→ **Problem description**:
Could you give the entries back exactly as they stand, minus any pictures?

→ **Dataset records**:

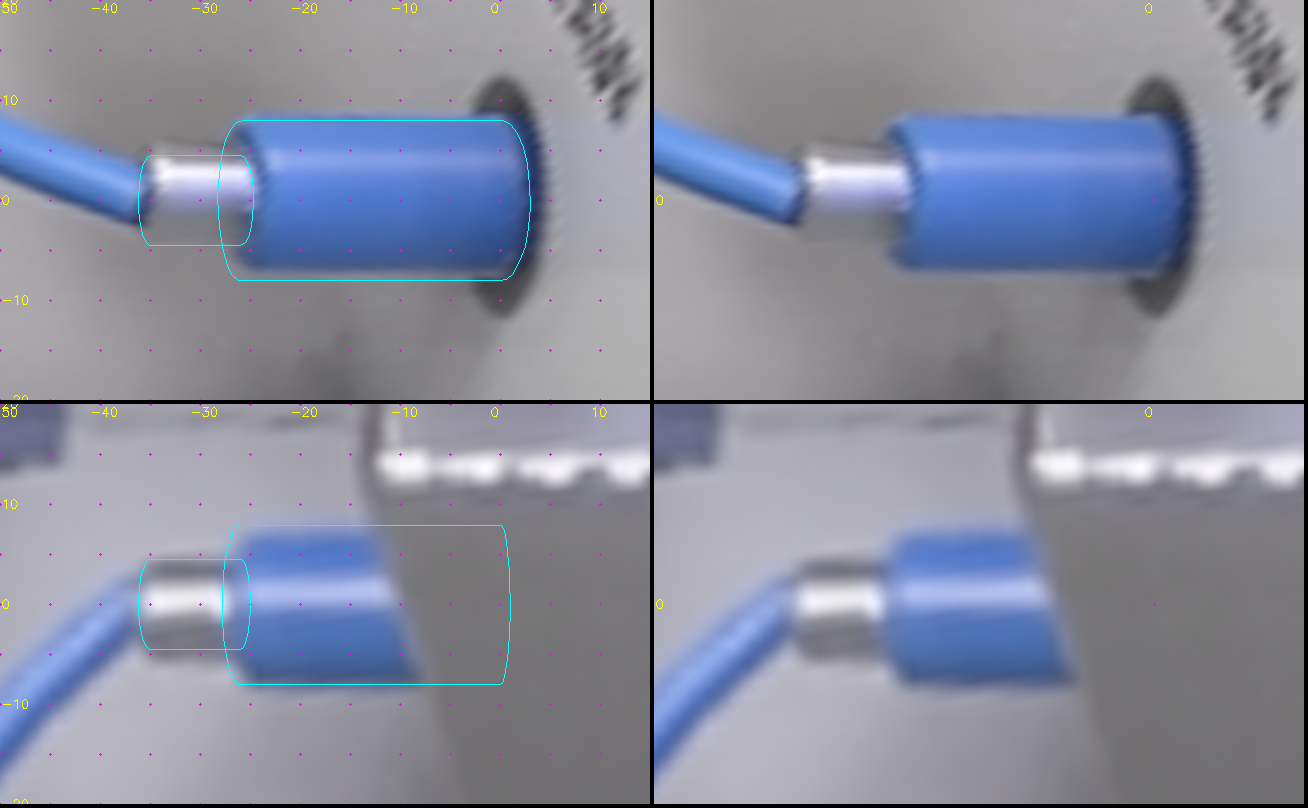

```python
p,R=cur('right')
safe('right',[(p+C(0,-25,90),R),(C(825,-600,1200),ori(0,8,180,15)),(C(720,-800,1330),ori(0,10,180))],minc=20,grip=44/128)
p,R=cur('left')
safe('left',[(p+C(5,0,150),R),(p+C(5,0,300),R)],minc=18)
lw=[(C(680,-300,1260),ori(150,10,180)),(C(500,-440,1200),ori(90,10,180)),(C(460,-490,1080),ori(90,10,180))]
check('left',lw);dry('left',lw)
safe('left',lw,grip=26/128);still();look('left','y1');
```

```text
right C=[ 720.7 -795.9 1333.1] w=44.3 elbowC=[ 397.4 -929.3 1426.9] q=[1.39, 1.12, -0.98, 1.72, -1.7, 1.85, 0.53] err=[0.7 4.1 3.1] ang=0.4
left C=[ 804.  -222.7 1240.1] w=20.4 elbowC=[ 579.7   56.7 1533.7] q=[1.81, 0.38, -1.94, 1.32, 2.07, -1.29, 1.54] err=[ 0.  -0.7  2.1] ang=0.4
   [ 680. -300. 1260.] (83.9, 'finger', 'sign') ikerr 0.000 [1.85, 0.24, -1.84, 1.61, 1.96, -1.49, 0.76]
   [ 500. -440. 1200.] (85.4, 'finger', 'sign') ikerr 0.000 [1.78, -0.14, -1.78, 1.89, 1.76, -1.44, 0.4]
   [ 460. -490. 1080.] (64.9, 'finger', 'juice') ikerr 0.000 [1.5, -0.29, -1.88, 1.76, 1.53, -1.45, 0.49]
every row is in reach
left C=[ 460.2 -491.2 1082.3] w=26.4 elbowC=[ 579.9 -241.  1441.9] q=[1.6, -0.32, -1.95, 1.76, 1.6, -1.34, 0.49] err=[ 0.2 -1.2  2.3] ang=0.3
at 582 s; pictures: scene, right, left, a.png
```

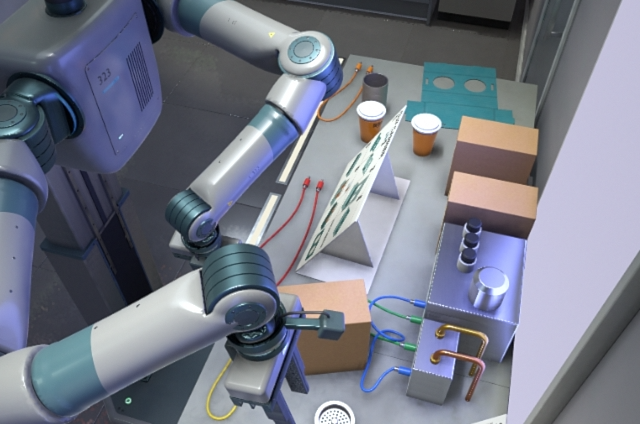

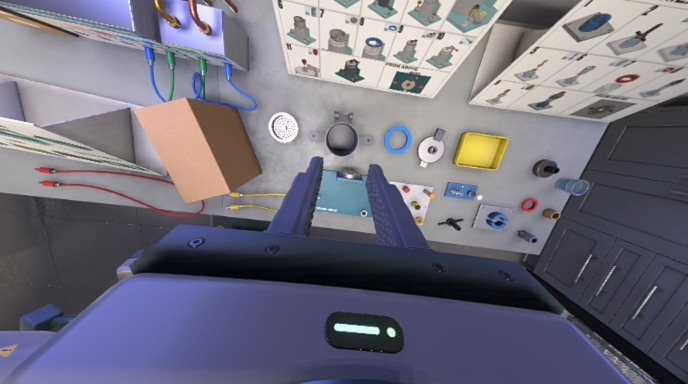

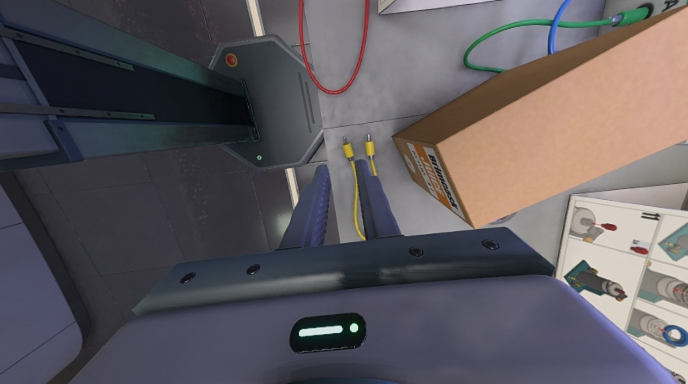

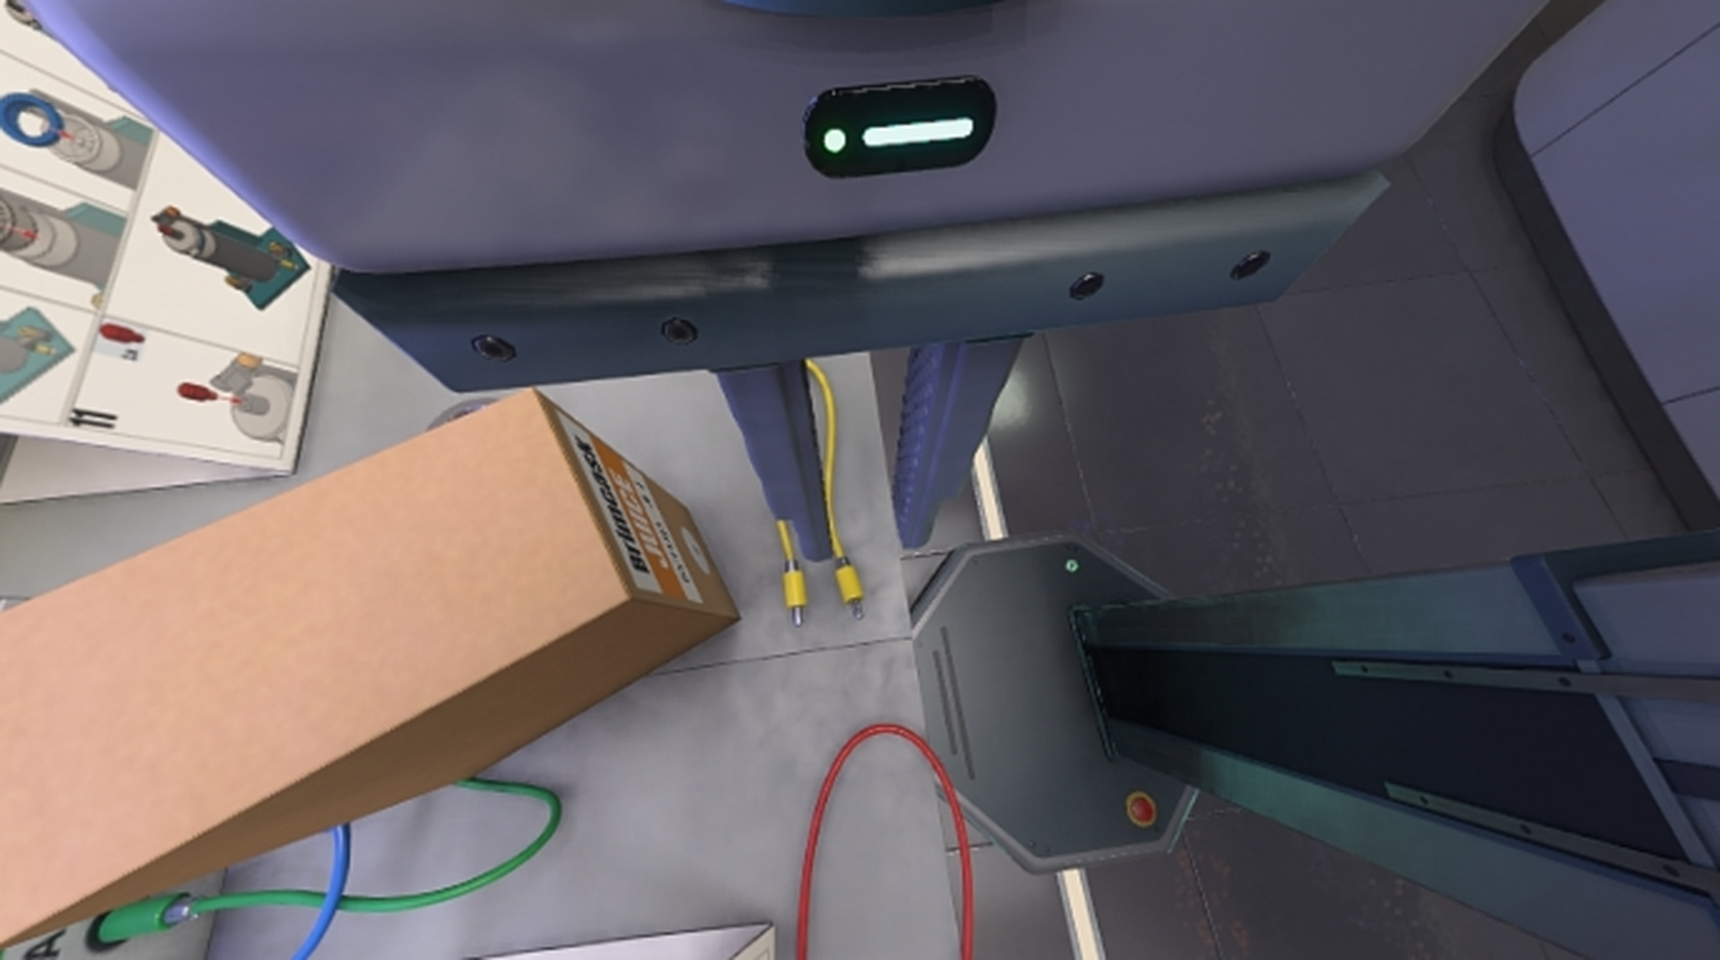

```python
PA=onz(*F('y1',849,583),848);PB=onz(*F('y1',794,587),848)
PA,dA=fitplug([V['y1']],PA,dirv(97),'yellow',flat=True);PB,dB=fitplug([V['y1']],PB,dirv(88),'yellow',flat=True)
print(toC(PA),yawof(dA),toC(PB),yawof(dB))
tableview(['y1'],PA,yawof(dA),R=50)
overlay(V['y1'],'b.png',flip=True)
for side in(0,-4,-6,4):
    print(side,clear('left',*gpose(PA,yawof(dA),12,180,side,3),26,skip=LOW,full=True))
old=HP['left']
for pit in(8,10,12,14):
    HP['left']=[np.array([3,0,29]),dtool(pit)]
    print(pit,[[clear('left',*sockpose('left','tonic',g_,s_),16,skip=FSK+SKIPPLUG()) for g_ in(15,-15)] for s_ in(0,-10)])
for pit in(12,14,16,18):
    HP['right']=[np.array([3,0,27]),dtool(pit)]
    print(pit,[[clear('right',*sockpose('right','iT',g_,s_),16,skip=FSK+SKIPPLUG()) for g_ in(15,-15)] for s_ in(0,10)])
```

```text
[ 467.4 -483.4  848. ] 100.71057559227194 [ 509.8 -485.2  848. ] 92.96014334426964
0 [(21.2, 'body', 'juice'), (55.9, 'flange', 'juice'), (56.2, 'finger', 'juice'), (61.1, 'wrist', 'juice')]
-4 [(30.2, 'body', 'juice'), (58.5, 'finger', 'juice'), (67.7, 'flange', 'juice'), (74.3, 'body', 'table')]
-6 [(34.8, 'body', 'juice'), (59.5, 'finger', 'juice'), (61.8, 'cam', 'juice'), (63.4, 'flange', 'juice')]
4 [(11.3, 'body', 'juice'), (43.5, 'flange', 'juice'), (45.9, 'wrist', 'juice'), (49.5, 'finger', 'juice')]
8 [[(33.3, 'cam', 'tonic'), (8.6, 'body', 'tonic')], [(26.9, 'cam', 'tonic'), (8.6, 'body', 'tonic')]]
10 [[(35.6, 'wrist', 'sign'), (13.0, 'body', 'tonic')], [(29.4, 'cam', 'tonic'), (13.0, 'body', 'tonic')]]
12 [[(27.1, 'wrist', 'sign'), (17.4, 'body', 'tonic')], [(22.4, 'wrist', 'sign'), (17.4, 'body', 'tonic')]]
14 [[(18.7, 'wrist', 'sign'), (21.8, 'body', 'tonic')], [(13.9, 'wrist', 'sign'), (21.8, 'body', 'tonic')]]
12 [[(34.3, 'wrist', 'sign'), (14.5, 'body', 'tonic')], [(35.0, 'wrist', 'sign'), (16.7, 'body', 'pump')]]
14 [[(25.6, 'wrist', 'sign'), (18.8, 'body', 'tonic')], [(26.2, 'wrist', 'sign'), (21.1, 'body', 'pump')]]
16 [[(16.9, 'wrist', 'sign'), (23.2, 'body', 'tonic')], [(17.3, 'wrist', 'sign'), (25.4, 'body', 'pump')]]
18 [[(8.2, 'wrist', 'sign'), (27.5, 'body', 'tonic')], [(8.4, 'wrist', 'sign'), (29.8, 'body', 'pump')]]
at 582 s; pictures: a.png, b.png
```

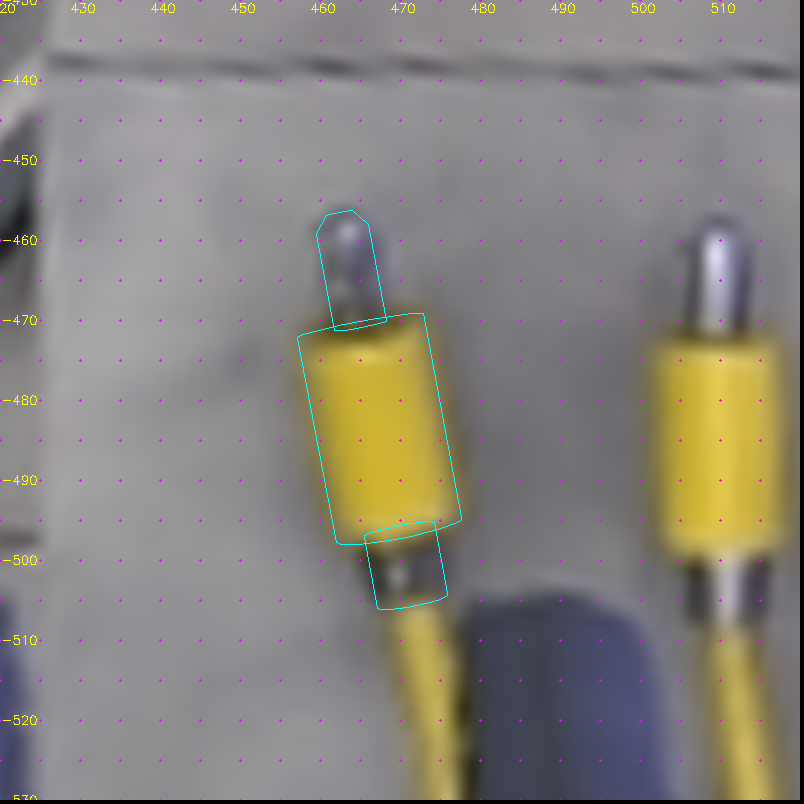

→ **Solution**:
```python
p,R=cur('right')
safe('right',[(p+C(0,-25,90),R),(C(825,-600,1200),ori(0,8,180,15)),(C(720,-800,1330),ori(0,10,180))],minc=20,grip=44/128)
p,R=cur('left')
safe('left',[(p+C(5,0,150),R),(p+C(5,0,300),R)],minc=18)
lw=[(C(680,-300,1260),ori(150,10,180)),(C(500,-440,1200),ori(90,10,180)),(C(460,-490,1080),ori(90,10,180))]
check('left',lw);dry('left',lw)
safe('left',lw,grip=26/128);still();look('left','y1');
```

```text
right C=[ 720.7 -795.9 1333.1] w=44.3 elbowC=[ 397.4 -929.3 1426.9] q=[1.39, 1.12, -0.98, 1.72, -1.7, 1.85, 0.53] err=[0.7 4.1 3.1] ang=0.4
left C=[ 804.  -222.7 1240.1] w=20.4 elbowC=[ 579.7   56.7 1533.7] q=[1.81, 0.38, -1.94, 1.32, 2.07, -1.29, 1.54] err=[ 0.  -0.7  2.1] ang=0.4
   [ 680. -300. 1260.] (83.9, 'finger', 'sign') ikerr 0.000 [1.85, 0.24, -1.84, 1.61, 1.96, -1.49, 0.76]
   [ 500. -440. 1200.] (85.4, 'finger', 'sign') ikerr 0.000 [1.78, -0.14, -1.78, 1.89, 1.76, -1.44, 0.4]
   [ 460. -490. 1080.] (64.9, 'finger', 'juice') ikerr 0.000 [1.5, -0.29, -1.88, 1.76, 1.53, -1.45, 0.49]
every row is in reach
left C=[ 460.2 -491.2 1082.3] w=26.4 elbowC=[ 579.9 -241.  1441.9] q=[1.6, -0.32, -1.95, 1.76, 1.6, -1.34, 0.49] err=[ 0.2 -1.2  2.3] ang=0.3
at 582 s; pictures: scene, right, left, a.png
```





```python
PA=onz(*F('y1',849,583),848);PB=onz(*F('y1',794,587),848)
PA,dA=fitplug([V['y1']],PA,dirv(97),'yellow',flat=True);PB,dB=fitplug([V['y1']],PB,dirv(88),'yellow',flat=True)
print(toC(PA),yawof(dA),toC(PB),yawof(dB))
tableview(['y1'],PA,yawof(dA),R=50)
overlay(V['y1'],'b.png',flip=True)
for side in(0,-4,-6,4):
    print(side,clear('left',*gpose(PA,yawof(dA),12,180,side,3),26,skip=LOW,full=True))
old=HP['left']
for pit in(8,10,12,14):
    HP['left']=[np.array([3,0,29]),dtool(pit)]
    print(pit,[[clear('left',*sockpose('left','tonic',g_,s_),16,skip=FSK+SKIPPLUG()) for g_ in(15,-15)] for s_ in(0,-10)])
for pit in(12,14,16,18):
    HP['right']=[np.array([3,0,27]),dtool(pit)]
    print(pit,[[clear('right',*sockpose('right','iT',g_,s_),16,skip=FSK+SKIPPLUG()) for g_ in(15,-15)] for s_ in(0,10)])
```

```text
[ 467.4 -483.4  848. ] 100.71057559227194 [ 509.8 -485.2  848. ] 92.96014334426964
0 [(21.2, 'body', 'juice'), (55.9, 'flange', 'juice'), (56.2, 'finger', 'juice'), (61.1, 'wrist', 'juice')]
-4 [(30.2, 'body', 'juice'), (58.5, 'finger', 'juice'), (67.7, 'flange', 'juice'), (74.3, 'body', 'table')]
-6 [(34.8, 'body', 'juice'), (59.5, 'finger', 'juice'), (61.8, 'cam', 'juice'), (63.4, 'flange', 'juice')]
4 [(11.3, 'body', 'juice'), (43.5, 'flange', 'juice'), (45.9, 'wrist', 'juice'), (49.5, 'finger', 'juice')]
8 [[(33.3, 'cam', 'tonic'), (8.6, 'body', 'tonic')], [(26.9, 'cam', 'tonic'), (8.6, 'body', 'tonic')]]
10 [[(35.6, 'wrist', 'sign'), (13.0, 'body', 'tonic')], [(29.4, 'cam', 'tonic'), (13.0, 'body', 'tonic')]]
12 [[(27.1, 'wrist', 'sign'), (17.4, 'body', 'tonic')], [(22.4, 'wrist', 'sign'), (17.4, 'body', 'tonic')]]
14 [[(18.7, 'wrist', 'sign'), (21.8, 'body', 'tonic')], [(13.9, 'wrist', 'sign'), (21.8, 'body', 'tonic')]]
12 [[(34.3, 'wrist', 'sign'), (14.5, 'body', 'tonic')], [(35.0, 'wrist', 'sign'), (16.7, 'body', 'pump')]]
14 [[(25.6, 'wrist', 'sign'), (18.8, 'body', 'tonic')], [(26.2, 'wrist', 'sign'), (21.1, 'body', 'pump')]]
16 [[(16.9, 'wrist', 'sign'), (23.2, 'body', 'tonic')], [(17.3, 'wrist', 'sign'), (25.4, 'body', 'pump')]]
18 [[(8.2, 'wrist', 'sign'), (27.5, 'body', 'tonic')], [(8.4, 'wrist', 'sign'), (29.8, 'body', 'pump')]]
at 582 s; pictures: a.png, b.png
```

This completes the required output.